La liberté les caractérise. Ils ont grandi loin du bruit et des technologies qui rassurent. Leur force, c’est leur clan et une prodigieuse connaissance de la nature. Ils y puisent une sagesse ancestrale et un art de vivre qui nous rend admiratif quand eux le juge souvent dépassé.

 

Ils sont généralement groupés en villages d’une vingtaine de maisons, c’est à dire autant que les terres alentours aux pentes abruptes pourront en nourrir. Isolés, des pistes relient péniblement les villages aux routes. Alors on ne compte plus les trajets en kilomètres mais en heures de transport. On pourrait les compter en siècles aussi. Au bout de la piste, on vit comme il y a 100 ans !

 

C’est le paradoxe et la chance de ces villages Karens. Mais ce monde à plusieurs vitesses ne peut pas durer. Il avale les plus faibles et les recrachent sans scrupule dans les faubourgs des grandes villes.

Origine du peuple Karen

Peuple de tradition nomade, les Karens sont originaires des hauts plateaux birmans, probablement du Yunnan. Le peuple Karen se fixe au nord de la Birmanie aux alentours du VIIIème siècle avant Jésus-Christ.

La première mention archéologique connue fait état en 1235 d’un peuple appelé Karian, ayant fourni des esclaves offerts pour des cérémonies religieuses. La stèle appartient au site de Bagan.

Peuple minoritaire originaire des contreforts de l’Himalaya, il vit de chasse, de pêche et de cueillette. Les villages se déplacent avec l’épuisement des terres consacrées aux rizières de montagne qu’ils cultivent suivant une rotation quinquennale.

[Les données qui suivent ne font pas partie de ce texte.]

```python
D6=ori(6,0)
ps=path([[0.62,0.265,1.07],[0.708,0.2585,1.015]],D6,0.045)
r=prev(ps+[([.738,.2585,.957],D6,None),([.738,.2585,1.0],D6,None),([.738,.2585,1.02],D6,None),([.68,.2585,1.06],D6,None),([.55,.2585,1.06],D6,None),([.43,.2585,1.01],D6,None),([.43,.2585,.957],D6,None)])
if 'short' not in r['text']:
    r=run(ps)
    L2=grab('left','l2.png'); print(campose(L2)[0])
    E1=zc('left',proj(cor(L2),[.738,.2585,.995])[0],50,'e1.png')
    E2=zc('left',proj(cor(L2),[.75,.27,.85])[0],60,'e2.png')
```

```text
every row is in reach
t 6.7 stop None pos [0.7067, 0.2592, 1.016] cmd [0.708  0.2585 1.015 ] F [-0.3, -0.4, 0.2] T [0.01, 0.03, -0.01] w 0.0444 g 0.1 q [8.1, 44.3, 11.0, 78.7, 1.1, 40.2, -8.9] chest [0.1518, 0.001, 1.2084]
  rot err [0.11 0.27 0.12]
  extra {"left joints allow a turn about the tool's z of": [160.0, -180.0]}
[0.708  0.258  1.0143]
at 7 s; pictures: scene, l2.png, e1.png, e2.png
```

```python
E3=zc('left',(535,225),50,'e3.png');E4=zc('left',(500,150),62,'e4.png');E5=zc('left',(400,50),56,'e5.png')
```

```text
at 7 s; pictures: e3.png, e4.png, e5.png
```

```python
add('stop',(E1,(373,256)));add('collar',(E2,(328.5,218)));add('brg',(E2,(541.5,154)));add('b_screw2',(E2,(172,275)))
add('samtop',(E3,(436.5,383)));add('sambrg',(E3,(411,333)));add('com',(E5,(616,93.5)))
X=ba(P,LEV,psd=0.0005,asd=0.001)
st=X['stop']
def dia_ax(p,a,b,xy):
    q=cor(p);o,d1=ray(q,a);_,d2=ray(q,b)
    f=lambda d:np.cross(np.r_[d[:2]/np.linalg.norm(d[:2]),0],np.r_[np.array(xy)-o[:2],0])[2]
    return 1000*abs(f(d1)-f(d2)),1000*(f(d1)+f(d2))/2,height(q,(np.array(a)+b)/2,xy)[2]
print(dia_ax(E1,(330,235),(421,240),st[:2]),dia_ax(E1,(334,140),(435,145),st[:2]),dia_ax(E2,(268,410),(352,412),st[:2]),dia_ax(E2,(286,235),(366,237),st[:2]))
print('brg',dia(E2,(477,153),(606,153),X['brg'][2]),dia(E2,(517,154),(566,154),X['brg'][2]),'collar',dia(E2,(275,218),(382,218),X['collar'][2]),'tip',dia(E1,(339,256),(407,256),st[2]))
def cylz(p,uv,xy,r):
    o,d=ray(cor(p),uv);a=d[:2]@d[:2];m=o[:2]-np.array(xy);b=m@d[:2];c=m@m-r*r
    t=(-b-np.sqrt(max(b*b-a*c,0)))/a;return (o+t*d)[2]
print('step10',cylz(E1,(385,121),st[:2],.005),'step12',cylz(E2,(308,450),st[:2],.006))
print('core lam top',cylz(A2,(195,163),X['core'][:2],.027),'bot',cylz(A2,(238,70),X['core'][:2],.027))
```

Les publications universitaires distinguent plusieurs sous-groupes de Karens ayant des traditions et des évolutions géographiques légèrement différentes mais conservant entre eux un sentiment communautaire et identitaire très fort. Les Karens de la province de Tak vivant aux abords de la frontière birmane sont issus du sous-groupe des Sgaws.

 

Première migration de Karens en Thaïlande au XVIIème siècle

Les premières migrations de Karens vers le royaume du Siam interviennent au XVIIème siècle, pendant les conflits entre Birmans et Thaïs, au cours desquels de nombreuses exactions sont commises contre le peuple minoritaire. Fuyant leurs villages, ils sont finalement contraints par les Thaïs d’assurer la sécurité du nord de la frontière entre le Siam et la Birmanie. Ils s’installent dans les montagnes du sud de Chiang Mai.

L’ethnie Sgaw essaime dans ces régions inhabitées, encouragée par le royaume de Siam, notamment par le roi Rama 1er à la fin du XVIIIème siècle. Sans nul doute, les descendants de ces premiers habitants résident aujourd’hui dans les villages de la frontière birmane.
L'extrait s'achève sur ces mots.